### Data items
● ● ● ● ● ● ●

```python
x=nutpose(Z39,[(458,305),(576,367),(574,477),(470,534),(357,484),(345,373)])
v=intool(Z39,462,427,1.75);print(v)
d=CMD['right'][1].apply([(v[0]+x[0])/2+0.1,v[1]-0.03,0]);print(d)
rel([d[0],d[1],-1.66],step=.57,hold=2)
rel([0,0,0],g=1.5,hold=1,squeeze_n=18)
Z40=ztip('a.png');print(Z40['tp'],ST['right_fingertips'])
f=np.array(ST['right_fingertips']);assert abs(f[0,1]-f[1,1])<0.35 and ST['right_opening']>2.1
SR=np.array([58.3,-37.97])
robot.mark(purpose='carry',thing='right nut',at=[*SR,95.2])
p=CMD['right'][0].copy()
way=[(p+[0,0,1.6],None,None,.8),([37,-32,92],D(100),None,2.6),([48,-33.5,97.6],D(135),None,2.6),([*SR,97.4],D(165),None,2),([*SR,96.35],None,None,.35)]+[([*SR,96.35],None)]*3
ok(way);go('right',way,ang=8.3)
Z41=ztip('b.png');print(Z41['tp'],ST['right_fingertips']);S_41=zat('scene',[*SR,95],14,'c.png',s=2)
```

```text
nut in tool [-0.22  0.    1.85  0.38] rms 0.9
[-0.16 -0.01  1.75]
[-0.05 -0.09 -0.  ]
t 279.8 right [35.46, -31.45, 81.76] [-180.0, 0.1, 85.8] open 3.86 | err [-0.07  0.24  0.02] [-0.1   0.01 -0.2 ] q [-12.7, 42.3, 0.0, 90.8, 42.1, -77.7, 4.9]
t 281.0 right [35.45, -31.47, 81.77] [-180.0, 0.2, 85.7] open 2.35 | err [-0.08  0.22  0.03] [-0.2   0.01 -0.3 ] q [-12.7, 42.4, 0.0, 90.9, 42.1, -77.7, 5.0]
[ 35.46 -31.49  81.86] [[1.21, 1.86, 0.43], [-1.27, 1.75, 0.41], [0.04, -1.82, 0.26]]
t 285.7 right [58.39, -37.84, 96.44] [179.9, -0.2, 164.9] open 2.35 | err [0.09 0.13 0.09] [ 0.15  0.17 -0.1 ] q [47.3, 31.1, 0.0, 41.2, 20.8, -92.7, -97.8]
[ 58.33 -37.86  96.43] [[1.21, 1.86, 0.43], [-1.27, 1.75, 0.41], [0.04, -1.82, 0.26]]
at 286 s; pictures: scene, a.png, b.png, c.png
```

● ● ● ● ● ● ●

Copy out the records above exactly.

```python
x=nutpose(Z39,[(458,305),(576,367),(574,477),(470,534),(357,484),(345,373)])
v=intool(Z39,462,427,1.75);print(v)
d=CMD['right'][1].apply([(v[0]+x[0])/2+0.1,v[1]-0.03,0]);print(d)
rel([d[0],d[1],-1.66],step=.57,hold=2)
rel([0,0,0],g=1.5,hold=1,squeeze_n=18)
Z40=ztip('a.png');print(Z40['tp'],ST['right_fingertips'])
f=np.array(ST['right_fingertips']);assert abs(f[0,1]-f[1,1])<0.35 and ST['right_opening']>2.1
SR=np.array([58.3,-37.97])
robot.mark(purpose='carry',thing='right nut',at=[*SR,95.2])
p=CMD['right'][0].copy()
way=[(p+[0,0,1.6],None,None,.8),([37,-32,92],D(100),None,2.6),([48,-33.5,97.6],D(135),None,2.6),([*SR,97.4],D(165),None,2),([*SR,96.35],None,None,.35)]+[([*SR,96.35],None)]*3
ok(way);go('right',way,ang=8.3)
Z41=ztip('b.png');print(Z41['tp'],ST['right_fingertips']);S_41=zat('scene',[*SR,95],14,'c.png',s=2)
```

```text
nut in tool [-0.22  0.    1.85  0.38] rms 0.9
[-0.16 -0.01  1.75]
[-0.05 -0.09 -0.  ]
t 279.8 right [35.46, -31.45, 81.76] [-180.0, 0.1, 85.8] open 3.86 | err [-0.07  0.24  0.02] [-0.1   0.01 -0.2 ] q [-12.7, 42.3, 0.0, 90.8, 42.1, -77.7, 4.9]
t 281.0 right [35.45, -31.47, 81.77] [-180.0, 0.2, 85.7] open 2.35 | err [-0.08  0.22  0.03] [-0.2   0.01 -0.3 ] q [-12.7, 42.4, 0.0, 90.9, 42.1, -77.7, 5.0]
[ 35.46 -31.49  81.86] [[1.21, 1.86, 0.43], [-1.27, 1.75, 0.41], [0.04, -1.82, 0.26]]
t 285.7 right [58.39, -37.84, 96.44] [179.9, -0.2, 164.9] open 2.35 | err [0.09 0.13 0.09] [ 0.15  0.17 -0.1 ] q [47.3, 31.1, 0.0, 41.2, 20.8, -92.7, -97.8]
[ 58.33 -37.86  96.43] [[1.21, 1.86, 0.43], [-1.27, 1.75, 0.41], [0.04, -1.82, 0.26]]
at 286 s; pictures: scene, a.png, b.png, c.png
```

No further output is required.